In one incident she describes a ‘fastidious beau‘, clearly incongruous and ill-suited to the conditions, who was hesitating because he didn’t know how best to descend into the mine by a slippery ladder whilst holding his candle.
‘”Us carries un’ tween our teeth, or sticks un in our hair”, observed a wag amongst the Cornishmen hard by. “Then I must decline any such proceeding”, said the horrified gentleman, as he stalked with disgust away’
Rachel clearly delights in the humour of the blunt, mocking Cornish miner (for there were a great many Cornishmen working in the Devon mines), at the expense of the unseasoned coxcomb. She appears to have taken much entertainment from the day because next she is chortling when a group of the ‘tourists’ emerged from their adventure inside the mine.
‘what laughter resounded through the vale, as they came sheepishly forward, one by one, with dingy faces, and strange attire, scarcely daring to appear before the criticising eyes of the ladies, and the merry jeers of their comrades.’
One of the gentlemen was so perturbed by his filthy appearance that he washed his hands and face in a neighbouring stream, before approaching the spectators. ‘Unlucky trial!‘ Rachel exclaims, with a clear smile on her face, for the hapless man had cleansed himself in waters of the ‘yellowest hue‘, adulterated by passing over the mine mundic, and now the unfortunate creature had an appearance ‘ten times worse than it was before‘.
Remarks
Rachel, who is not a mine expert, brings an uncritical eye to the mine, its works and workers. Although she distances herself from them, she pokes fun at her fellow middle-class companion visitors, perhaps this criticism flowing because she understands them; she knows these types of men. Problematically, the mine workers, in her chapter, are all but invisible. What we do gain is a clear sense of the negatively affective qualities of the mine landscape and its machinery as experienced by Rachel – desolate, frowning, arid, waste, broken, heaps, refuse, dreary, depressing, heavy, ponderous, mephitic, gloomy. She is touched by another reaction though, that of awe, as expressed through words such as mighty, bright, curious, and delight; ultimately leading to inspiration, and her finding of beauty in elements of its workings.
In Part 2 we will look at a different account to that given by Evans.

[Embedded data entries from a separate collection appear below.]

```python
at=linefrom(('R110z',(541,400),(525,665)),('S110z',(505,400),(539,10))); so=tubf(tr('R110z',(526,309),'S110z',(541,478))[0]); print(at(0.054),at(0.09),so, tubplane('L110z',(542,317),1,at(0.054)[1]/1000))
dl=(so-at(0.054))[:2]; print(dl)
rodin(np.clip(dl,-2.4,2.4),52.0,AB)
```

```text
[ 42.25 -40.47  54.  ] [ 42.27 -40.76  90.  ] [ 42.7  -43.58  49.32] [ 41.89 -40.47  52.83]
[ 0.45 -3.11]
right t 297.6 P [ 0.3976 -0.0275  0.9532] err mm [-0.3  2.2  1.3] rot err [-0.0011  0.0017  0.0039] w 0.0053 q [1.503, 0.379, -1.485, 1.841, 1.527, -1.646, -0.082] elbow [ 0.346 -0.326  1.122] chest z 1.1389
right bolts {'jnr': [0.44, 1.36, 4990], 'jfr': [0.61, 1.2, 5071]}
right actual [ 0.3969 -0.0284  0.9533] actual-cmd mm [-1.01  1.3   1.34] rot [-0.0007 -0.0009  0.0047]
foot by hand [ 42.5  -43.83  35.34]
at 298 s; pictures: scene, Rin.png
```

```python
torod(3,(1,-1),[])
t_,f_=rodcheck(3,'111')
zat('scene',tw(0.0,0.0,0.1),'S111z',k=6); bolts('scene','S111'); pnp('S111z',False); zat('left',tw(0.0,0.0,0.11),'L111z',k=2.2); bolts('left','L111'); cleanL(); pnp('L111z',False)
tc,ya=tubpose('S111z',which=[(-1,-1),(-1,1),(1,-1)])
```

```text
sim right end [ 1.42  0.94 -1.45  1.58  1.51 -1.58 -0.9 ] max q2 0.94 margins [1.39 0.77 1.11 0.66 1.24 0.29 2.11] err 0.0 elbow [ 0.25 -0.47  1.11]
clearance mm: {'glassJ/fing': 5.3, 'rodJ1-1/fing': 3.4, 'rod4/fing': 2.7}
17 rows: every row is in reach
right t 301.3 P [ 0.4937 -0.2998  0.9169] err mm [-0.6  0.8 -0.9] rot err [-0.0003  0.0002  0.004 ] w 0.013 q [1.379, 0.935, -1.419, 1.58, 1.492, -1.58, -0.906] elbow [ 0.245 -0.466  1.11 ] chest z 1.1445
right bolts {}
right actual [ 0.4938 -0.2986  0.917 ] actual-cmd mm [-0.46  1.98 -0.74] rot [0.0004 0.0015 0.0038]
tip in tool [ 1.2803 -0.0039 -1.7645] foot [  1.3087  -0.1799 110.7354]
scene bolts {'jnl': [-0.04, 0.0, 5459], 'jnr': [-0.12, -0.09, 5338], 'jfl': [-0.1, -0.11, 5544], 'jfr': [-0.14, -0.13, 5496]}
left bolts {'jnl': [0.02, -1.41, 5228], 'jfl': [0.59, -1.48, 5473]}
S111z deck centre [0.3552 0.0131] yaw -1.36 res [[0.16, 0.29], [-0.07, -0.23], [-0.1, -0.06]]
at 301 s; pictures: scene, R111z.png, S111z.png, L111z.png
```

Rachel Evans was a local. But, as a middle-class woman and not a geology or mining expert, she was an interloper. In Louis Simonin’s journal we will see a man who, as a mining engineer, understood the mine operation, and yet, as a foreigner, he was also able to offer an external outsider’s perspective.
References
Brown, M. 1995. The Rise and Demise of a Dartmoor Mine – The Wheal Friendship Minute Books & Ledgers 1816-1875. Transcripts & Guides for Dartmoor Researchers, Volume 9. Dartmoor Press.
Evans, R. 1846. Home Scenes or Tavistock and its Vicinity. Simpkins and Marshall, London and J.L. Commins, Tavistock.
HER, Undated. Wheal Friendship Mine, Mary Tavy. MDV4185. www.heritagegateway.org.uk/
Hudswell, J. 2024. ‘Rachel Evans of Tavistock (1812 – 1883): Poet, Author and Teacher’. Tavistock History Society, 10th Sept 2024.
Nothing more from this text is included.